Wednesday, May 6, 2009
Afghan officials warned that a United States raid had killed 100 people, “mostly civilians”, in the Afghani province of Farah. Among the dead was a member of the International Committee of the Red Cross (ICRC) and his family.
“Twenty-five to 30 of them are Taliban, including from Chechnya and Pakistan, and the rest are civilians including children, women and elderly people,” said police official Abdul Rauf Ahmadi.
The governor of the province, Rohul Amin, said that he thought that as many as 100 civilians were killed in the raid.
A spokeswoman for the ICRC said the organization sent help to the region after being contacted by village elders. “When [our team] went to the first two villages where these incidents took place they saw dozens of bodies. They saw graves and they saw people being buried.” ICRC officials also claim that they saw women and children among the dead.
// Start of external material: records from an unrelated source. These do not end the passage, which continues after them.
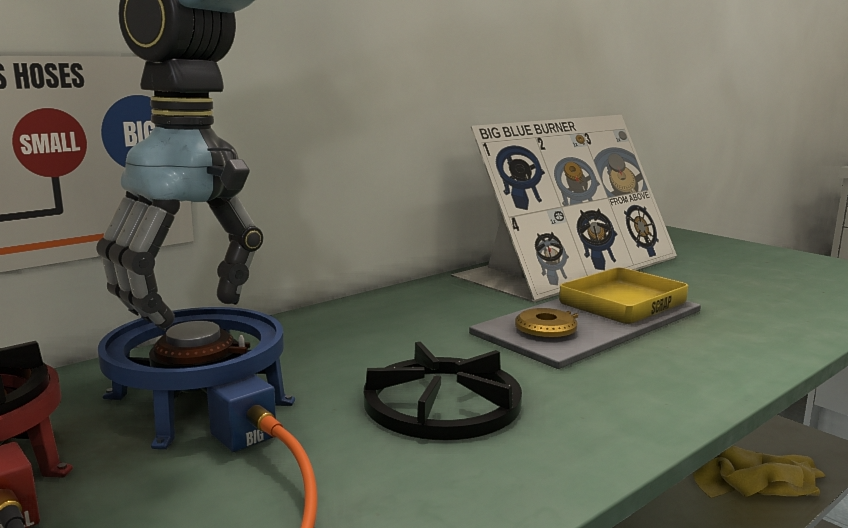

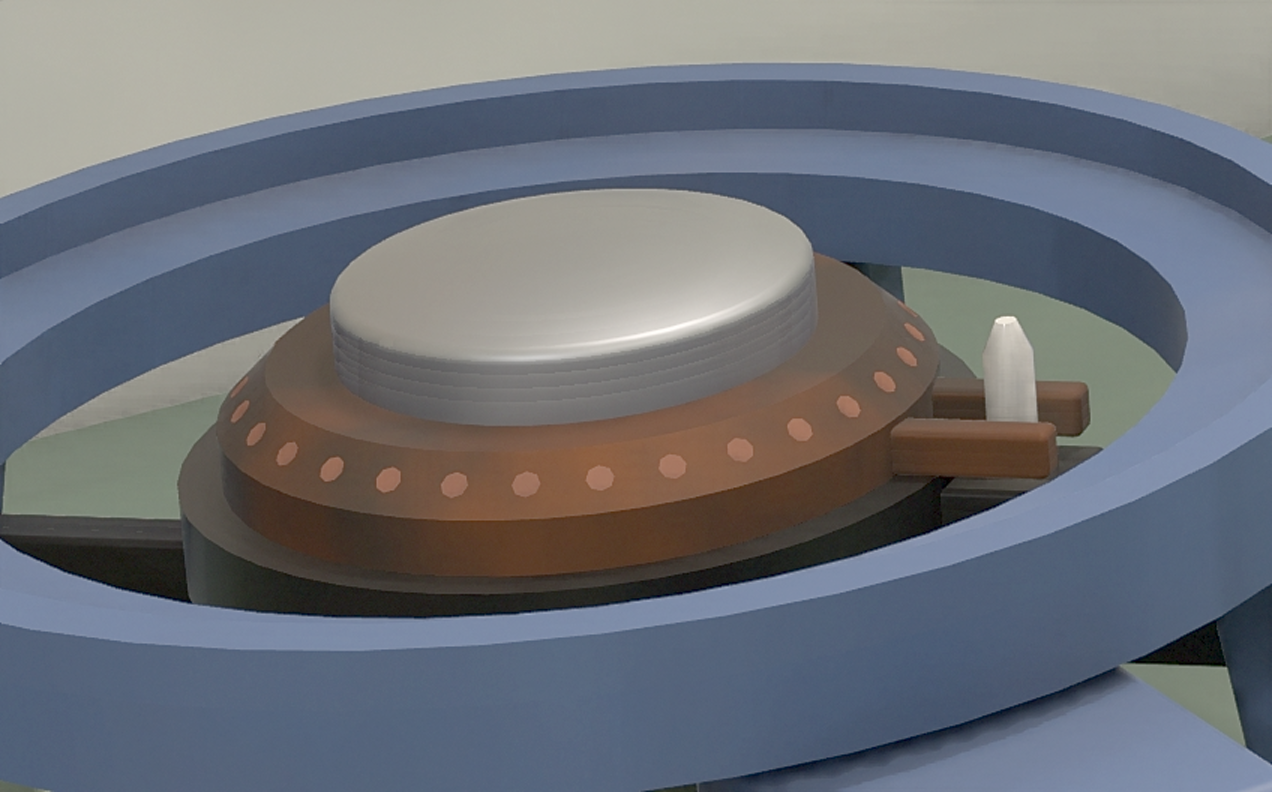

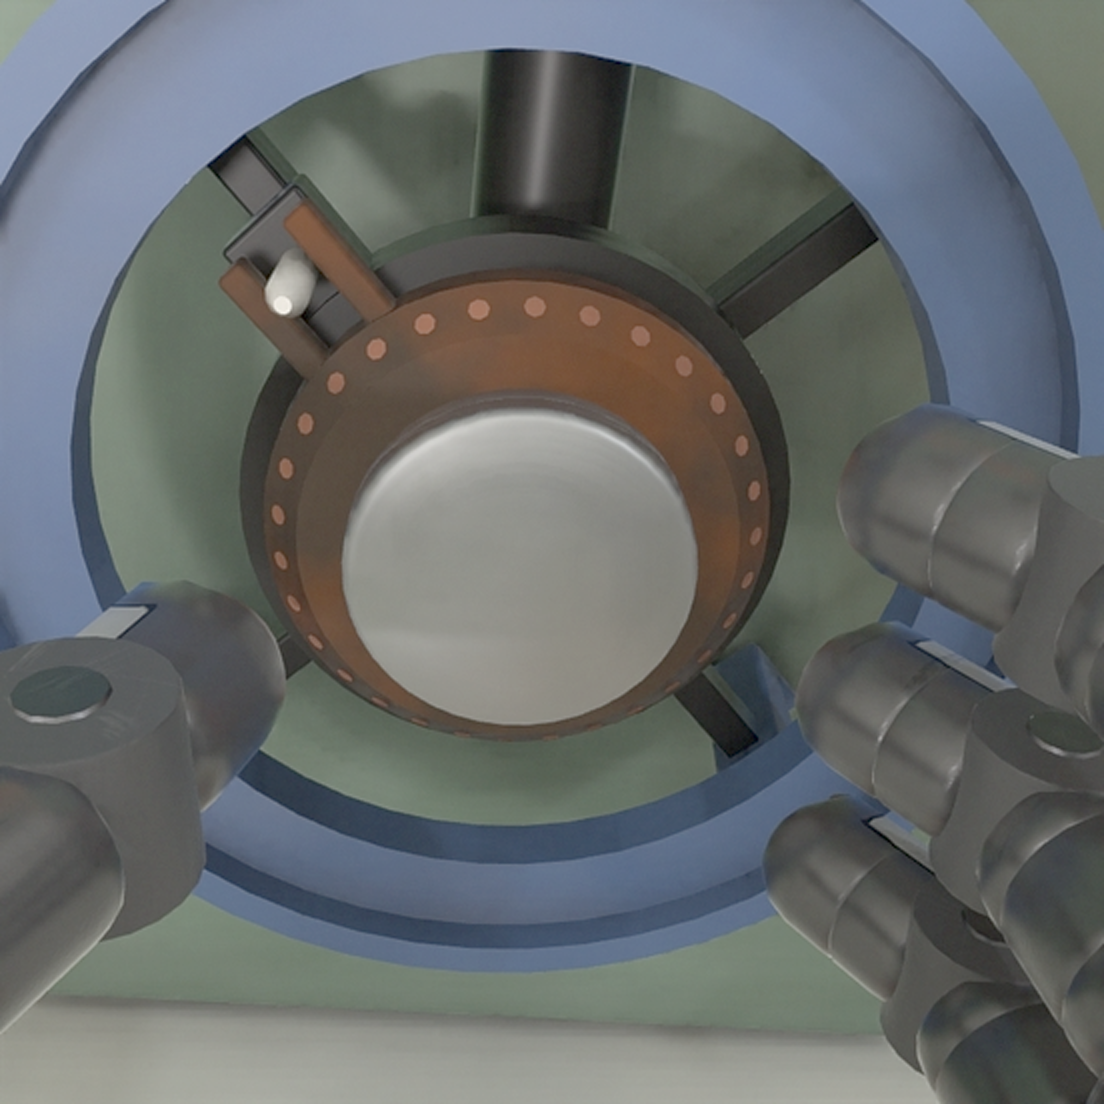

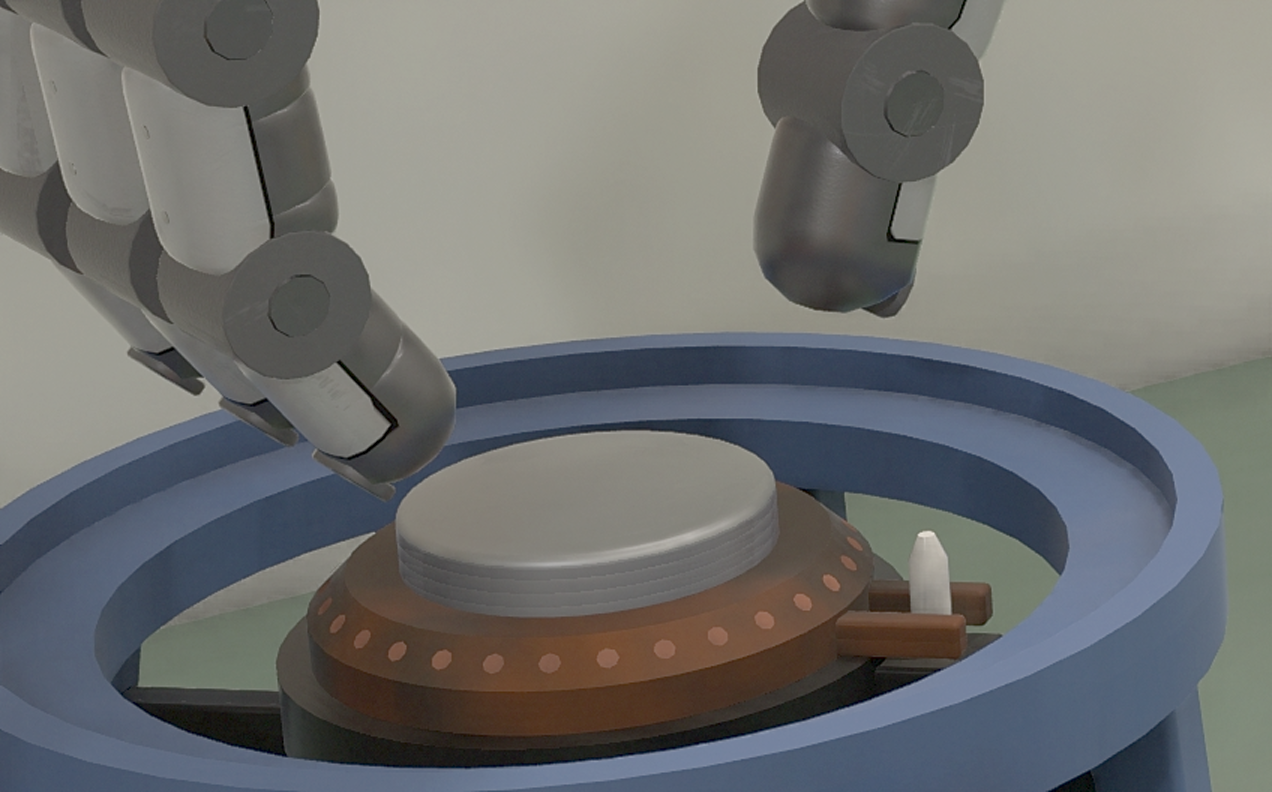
The U.S government has said it is conducting a joint inquiry into the incident. State department spokesman Robert Wood, said in a statement: “Coalition forces and the Afghan government have received reports of civilian casualties in conjunction with a militant attack on Afghan National Security Forces in Farah Province on May 5.”
Deputy provincial governor Mohammad Younus Rasouli said that villagers brought the bodies of 20 dead children to his office in the capital city of Farah as proof that the raid killed civilians.
Approximately 2,000 civilians were killed in fighting against the Taliban in 2008, the United Nations says.